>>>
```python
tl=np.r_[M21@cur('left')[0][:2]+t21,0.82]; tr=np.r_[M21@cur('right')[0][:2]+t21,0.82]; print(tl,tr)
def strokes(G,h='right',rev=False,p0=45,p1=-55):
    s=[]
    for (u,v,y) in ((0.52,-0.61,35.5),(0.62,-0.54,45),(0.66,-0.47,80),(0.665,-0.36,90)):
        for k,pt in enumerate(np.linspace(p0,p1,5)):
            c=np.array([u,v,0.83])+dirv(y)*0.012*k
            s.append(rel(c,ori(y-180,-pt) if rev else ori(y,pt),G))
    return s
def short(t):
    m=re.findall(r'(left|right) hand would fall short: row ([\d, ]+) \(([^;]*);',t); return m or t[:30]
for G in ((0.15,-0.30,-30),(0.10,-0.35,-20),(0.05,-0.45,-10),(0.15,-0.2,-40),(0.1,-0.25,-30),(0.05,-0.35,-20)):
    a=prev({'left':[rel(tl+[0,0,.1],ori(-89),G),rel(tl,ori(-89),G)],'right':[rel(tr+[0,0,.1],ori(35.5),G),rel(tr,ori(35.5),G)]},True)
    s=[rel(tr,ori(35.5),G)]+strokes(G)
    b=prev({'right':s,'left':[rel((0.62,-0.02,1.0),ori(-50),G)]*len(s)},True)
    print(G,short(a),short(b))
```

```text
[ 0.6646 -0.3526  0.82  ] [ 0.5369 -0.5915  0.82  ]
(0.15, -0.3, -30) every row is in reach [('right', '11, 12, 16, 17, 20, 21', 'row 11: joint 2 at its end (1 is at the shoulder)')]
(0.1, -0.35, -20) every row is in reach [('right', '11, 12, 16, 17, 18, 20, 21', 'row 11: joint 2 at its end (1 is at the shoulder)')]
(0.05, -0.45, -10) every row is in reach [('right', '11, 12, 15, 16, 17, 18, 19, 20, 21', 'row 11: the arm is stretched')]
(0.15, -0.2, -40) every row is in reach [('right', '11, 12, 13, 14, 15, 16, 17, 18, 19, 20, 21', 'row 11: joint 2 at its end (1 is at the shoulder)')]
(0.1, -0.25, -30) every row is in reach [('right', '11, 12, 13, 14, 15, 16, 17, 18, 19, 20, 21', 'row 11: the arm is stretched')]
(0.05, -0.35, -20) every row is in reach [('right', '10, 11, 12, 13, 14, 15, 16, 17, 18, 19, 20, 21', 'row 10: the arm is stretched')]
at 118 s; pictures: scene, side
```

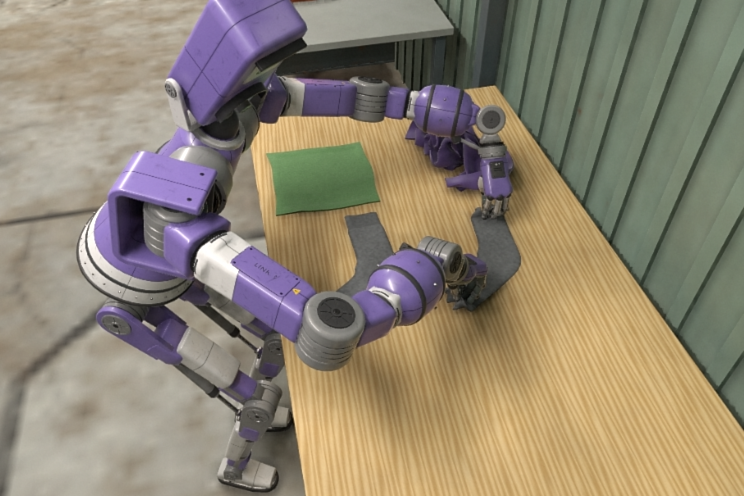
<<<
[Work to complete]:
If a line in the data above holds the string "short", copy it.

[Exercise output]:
def short(t):
    m=re.findall(r'(left|right) hand would fall short: row ([\d, ]+) \(([^;]*);',t); return m or t[:30]
    print(G,short(a),short(b))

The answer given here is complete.